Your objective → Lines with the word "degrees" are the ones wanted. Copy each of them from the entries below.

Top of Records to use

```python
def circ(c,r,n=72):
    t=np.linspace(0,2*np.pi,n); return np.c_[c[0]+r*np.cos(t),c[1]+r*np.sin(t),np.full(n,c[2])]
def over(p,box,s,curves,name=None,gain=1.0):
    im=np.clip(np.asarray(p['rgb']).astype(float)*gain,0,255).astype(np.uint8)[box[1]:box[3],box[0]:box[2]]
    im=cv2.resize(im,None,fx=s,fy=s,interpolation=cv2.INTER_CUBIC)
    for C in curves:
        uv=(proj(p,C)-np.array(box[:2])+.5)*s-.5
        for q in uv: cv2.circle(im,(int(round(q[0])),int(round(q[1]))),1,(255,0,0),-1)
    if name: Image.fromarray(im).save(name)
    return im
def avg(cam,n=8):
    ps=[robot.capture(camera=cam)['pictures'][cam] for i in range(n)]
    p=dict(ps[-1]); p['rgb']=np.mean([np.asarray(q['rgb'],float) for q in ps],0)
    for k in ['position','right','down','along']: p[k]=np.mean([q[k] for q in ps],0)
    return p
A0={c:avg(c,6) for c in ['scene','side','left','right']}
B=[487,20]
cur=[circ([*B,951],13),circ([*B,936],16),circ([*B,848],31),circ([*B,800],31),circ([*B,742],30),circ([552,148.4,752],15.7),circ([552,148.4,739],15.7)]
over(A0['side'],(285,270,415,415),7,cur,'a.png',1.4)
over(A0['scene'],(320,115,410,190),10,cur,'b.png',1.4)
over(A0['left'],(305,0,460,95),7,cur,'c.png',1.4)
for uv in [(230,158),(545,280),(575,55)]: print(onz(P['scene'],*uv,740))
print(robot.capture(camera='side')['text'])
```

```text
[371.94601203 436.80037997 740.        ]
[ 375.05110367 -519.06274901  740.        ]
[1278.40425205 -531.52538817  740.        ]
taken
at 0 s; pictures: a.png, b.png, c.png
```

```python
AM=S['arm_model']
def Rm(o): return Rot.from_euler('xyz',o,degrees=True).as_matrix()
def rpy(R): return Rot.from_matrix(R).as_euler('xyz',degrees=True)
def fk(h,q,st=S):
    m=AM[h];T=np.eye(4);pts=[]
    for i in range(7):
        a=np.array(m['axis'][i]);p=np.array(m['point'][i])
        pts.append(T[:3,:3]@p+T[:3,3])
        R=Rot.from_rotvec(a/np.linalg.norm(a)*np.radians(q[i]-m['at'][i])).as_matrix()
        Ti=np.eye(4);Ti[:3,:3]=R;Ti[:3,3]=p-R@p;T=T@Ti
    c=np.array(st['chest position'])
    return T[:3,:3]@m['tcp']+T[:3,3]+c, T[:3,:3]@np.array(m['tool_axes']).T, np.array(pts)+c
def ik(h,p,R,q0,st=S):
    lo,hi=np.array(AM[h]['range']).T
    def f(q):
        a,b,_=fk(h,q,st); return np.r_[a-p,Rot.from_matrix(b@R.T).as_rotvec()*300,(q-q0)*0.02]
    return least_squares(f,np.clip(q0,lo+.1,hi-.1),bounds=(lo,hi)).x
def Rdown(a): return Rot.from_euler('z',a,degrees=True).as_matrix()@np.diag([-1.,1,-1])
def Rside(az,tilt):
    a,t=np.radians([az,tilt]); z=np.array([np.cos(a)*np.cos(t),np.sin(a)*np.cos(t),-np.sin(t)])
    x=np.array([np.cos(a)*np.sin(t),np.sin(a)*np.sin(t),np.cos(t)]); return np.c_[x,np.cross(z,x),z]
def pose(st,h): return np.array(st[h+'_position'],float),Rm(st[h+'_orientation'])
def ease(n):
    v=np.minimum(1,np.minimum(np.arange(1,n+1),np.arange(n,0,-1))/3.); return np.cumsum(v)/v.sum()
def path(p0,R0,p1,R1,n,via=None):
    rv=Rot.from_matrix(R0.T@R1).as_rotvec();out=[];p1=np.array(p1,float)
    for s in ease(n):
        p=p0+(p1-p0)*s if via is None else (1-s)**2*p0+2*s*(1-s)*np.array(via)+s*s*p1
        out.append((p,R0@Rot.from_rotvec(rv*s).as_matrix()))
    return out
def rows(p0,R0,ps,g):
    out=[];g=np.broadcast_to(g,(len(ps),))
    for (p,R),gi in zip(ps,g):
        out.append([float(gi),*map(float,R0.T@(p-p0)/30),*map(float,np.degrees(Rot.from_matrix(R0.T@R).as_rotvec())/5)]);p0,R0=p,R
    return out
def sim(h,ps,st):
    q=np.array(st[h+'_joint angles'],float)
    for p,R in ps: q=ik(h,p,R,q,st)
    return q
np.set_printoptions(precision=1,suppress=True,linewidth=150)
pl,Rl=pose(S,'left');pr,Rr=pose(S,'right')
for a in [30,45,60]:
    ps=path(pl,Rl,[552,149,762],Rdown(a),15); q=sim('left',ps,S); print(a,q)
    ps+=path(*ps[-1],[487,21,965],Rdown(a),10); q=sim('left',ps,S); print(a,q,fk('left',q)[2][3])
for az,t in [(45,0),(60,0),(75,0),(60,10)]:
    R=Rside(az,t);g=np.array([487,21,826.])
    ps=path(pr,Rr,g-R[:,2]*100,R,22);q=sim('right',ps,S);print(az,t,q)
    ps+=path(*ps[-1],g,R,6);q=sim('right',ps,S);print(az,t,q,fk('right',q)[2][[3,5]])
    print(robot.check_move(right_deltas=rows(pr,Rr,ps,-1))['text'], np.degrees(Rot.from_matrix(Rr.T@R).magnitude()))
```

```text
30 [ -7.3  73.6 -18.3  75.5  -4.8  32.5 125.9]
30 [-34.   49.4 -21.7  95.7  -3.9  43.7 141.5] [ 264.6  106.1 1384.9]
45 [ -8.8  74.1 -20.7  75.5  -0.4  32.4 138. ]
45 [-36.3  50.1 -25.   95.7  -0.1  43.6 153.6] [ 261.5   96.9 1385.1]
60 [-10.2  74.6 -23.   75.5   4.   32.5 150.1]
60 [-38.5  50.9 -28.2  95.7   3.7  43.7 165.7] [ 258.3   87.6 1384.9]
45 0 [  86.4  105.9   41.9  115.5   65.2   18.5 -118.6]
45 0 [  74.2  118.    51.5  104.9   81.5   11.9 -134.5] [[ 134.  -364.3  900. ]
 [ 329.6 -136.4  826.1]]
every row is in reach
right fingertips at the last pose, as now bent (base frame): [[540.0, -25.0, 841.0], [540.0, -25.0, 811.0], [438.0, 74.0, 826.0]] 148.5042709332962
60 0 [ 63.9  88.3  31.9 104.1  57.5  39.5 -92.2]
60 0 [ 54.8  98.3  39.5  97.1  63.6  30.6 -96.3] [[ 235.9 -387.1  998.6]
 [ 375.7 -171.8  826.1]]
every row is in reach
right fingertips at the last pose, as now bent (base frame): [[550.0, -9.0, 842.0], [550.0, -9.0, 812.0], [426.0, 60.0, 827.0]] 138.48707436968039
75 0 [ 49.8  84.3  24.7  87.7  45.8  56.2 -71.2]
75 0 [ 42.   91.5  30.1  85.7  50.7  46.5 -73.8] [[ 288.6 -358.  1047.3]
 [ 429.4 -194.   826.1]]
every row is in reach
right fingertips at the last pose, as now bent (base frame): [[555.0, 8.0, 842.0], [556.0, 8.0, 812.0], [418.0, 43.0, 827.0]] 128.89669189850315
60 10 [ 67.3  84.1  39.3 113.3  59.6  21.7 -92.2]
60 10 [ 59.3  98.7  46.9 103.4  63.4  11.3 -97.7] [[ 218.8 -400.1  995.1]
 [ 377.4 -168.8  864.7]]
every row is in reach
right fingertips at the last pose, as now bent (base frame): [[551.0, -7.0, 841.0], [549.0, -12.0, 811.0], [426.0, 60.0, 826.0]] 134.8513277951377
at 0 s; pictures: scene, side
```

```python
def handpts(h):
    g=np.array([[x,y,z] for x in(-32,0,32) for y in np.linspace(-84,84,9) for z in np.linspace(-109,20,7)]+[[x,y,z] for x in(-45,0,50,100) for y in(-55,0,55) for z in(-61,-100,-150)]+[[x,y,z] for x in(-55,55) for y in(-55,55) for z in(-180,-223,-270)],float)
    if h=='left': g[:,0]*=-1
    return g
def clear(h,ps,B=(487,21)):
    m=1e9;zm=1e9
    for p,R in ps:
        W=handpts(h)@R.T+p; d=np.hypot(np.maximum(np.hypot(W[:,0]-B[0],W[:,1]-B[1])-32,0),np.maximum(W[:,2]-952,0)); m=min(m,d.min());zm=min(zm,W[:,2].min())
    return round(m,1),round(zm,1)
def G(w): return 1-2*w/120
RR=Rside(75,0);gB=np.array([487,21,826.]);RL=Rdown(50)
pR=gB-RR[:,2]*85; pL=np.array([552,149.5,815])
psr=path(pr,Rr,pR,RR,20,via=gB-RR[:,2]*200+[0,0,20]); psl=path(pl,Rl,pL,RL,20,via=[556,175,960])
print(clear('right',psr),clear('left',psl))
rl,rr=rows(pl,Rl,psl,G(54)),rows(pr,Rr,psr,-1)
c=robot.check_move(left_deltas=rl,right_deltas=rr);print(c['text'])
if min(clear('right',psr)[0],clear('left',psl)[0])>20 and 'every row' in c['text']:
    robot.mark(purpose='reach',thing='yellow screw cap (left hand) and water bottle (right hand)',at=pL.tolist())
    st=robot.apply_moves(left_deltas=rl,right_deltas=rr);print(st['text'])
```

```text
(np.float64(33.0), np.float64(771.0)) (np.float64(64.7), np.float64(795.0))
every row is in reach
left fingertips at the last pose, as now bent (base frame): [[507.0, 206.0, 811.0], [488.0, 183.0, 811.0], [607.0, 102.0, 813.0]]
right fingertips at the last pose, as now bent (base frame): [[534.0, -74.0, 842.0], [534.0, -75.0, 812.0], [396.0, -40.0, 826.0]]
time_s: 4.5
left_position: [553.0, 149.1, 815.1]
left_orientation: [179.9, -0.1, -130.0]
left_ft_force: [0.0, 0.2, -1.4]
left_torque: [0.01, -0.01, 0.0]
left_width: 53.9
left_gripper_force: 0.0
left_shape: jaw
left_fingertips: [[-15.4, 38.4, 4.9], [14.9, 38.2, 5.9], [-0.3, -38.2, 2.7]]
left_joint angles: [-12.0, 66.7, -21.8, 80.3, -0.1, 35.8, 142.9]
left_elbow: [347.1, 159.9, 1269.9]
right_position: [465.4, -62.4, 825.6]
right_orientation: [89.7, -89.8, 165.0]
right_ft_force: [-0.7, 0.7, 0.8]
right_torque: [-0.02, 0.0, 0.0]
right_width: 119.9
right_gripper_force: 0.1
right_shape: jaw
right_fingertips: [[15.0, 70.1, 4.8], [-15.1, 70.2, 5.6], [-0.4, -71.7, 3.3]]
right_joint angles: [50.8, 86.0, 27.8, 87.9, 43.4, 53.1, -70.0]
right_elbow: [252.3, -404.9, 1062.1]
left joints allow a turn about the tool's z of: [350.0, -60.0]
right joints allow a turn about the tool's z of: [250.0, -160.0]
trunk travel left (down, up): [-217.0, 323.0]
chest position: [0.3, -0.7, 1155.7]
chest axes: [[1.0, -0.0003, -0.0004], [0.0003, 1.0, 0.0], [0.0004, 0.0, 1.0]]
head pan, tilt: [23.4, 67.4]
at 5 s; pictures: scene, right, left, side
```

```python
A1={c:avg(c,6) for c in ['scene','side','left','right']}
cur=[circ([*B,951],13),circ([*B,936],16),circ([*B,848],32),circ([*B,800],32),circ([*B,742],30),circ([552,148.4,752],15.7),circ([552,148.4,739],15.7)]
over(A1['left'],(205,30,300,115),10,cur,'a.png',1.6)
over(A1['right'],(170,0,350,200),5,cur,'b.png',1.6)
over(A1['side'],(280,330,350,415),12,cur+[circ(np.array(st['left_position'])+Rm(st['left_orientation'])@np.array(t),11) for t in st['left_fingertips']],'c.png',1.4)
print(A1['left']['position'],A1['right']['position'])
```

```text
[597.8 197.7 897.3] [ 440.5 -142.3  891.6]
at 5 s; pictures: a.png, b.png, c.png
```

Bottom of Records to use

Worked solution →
def Rm(o): return Rot.from_euler('xyz',o,degrees=True).as_matrix()
def rpy(R): return Rot.from_matrix(R).as_euler('xyz',degrees=True)
def Rdown(a): return Rot.from_euler('z',a,degrees=True).as_matrix()@np.diag([-1.,1,-1])
        out.append([float(gi),*map(float,R0.T@(p-p0)/30),*map(float,np.degrees(Rot.from_matrix(R0.T@R).as_rotvec())/5)]);p0,R0=p,R
    print(robot.check_move(right_deltas=rows(pr,Rr,ps,-1))['text'], np.degrees(Rot.from_matrix(Rr.T@R).magnitude()))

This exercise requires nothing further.